In Liberia, as investors bailed out during the Ebola scare, the country’s first gold mine operated by Aureus battled on, though there was an element of pressure from debt.

This time round though, even hardened operators appear to have been blindsided by the nature of the downturn, a dip that might even decide presidential elections in countries such as Zambia.

“The tremendous changes taking place in the world, and particularly the depth and length of this commodity downturn, are forcing mining companies to look at themselves in a different light, and to respond accordingly,” said Anglo American Plc chief executive Mark Cutifani at the indaba.

Responses have varied: some miners have turned to shareholders for extra financial cushioning, while others pulled the rug out from under investors and scrapped dividends.

Many are digging just to keep up with their financing obligations, while others like Anglo American have opted to close or sell mines, or shed tens of thousands of jobs, raising social tensions around an industry that is by itself not a big employer. Its real value lies in the linkages it creates with the rest of the economy.

A lot of the issues under the microscope were familiar: the need to ensure more communities benefit from the resources, as industry executives highlighted the need to transition from being mere extractors to “integrated development partners”.

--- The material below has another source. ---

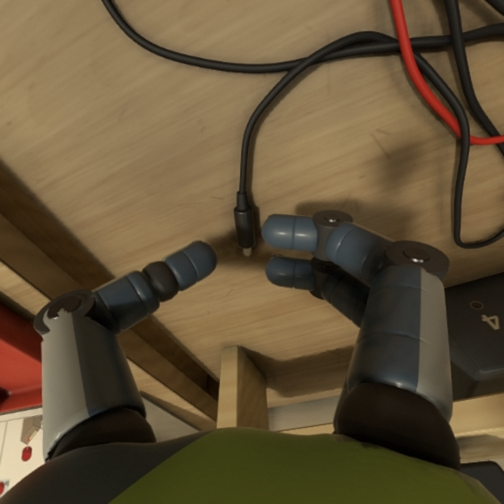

Governments wanted more beneficiation and value addition as a means of beating market price drops, and more alarmingly, were offering more incentives even as the jury remains well out on the World Bank-led reforms encapsulated in vehicles such its 1992 Strategy for African Mining. 

But things were not all funereal in Cape Town. If Africa can weather the current storm, it is poised for a new liftoff that could mimic that of the early 2000s.

For one, new markets are looking increasingly promising: there is a lot of talk of India as the new mining frontier, being the only Brics (Brazil, Russia, India, China and South Africa) country that will beat low growth this year. Its economy is consuming ever more minerals, countering to some extent the deep uncertainty around China that is responsible for the current commodities price drop.

Then there are new entrants looking to dislodge established mining economies and position themselves at the vanguard of the next super-cycle: Kenya’s ambitious new Mining Minister Dan Kazungu told the Mail & Guardian Africa that its overhauled mining regime, which will be launched soon, will attract more investors. 

Nigeria, battered by the oil price drop, is looking to kick-start its industrial and mining industries with a $4.5-billion steel complex, which hasn’t made any steel since 1979, to be handed over to private operators. Solid Minerals Development Minister Kayode Fayemi has vowed to see it crank into operation “under my watch”.   

The downturn is also encouraging new ways of financing the industry — the feeling is that there has never been a worse time to finance a mine, but never a better time to develop one. This is seeing more private equity inflows especially for junior mines, and some particularly innovative ventures such as crowdfunding.

Additionally, not all exports are in the ditch — Eritrea, Congo-Brazzaville, Senegal, Gabon and Angola are enjoying the stubbornly high prices of niche minerals such as lithium, nutrient minerals, rare earths and graphite. 

An overdependence on exports has placed the continent in its current rut, so the renewed African Union-led talks of comparative advantage strategies based on regional strengths was a most encouraging outcome — but only if current integration efforts can gain much-needed coherence. 

For now, things will certainly get worse before they get better. The message is to hang on tight, but for those investors who pitch their tents now, the upturn will yield sweet returns.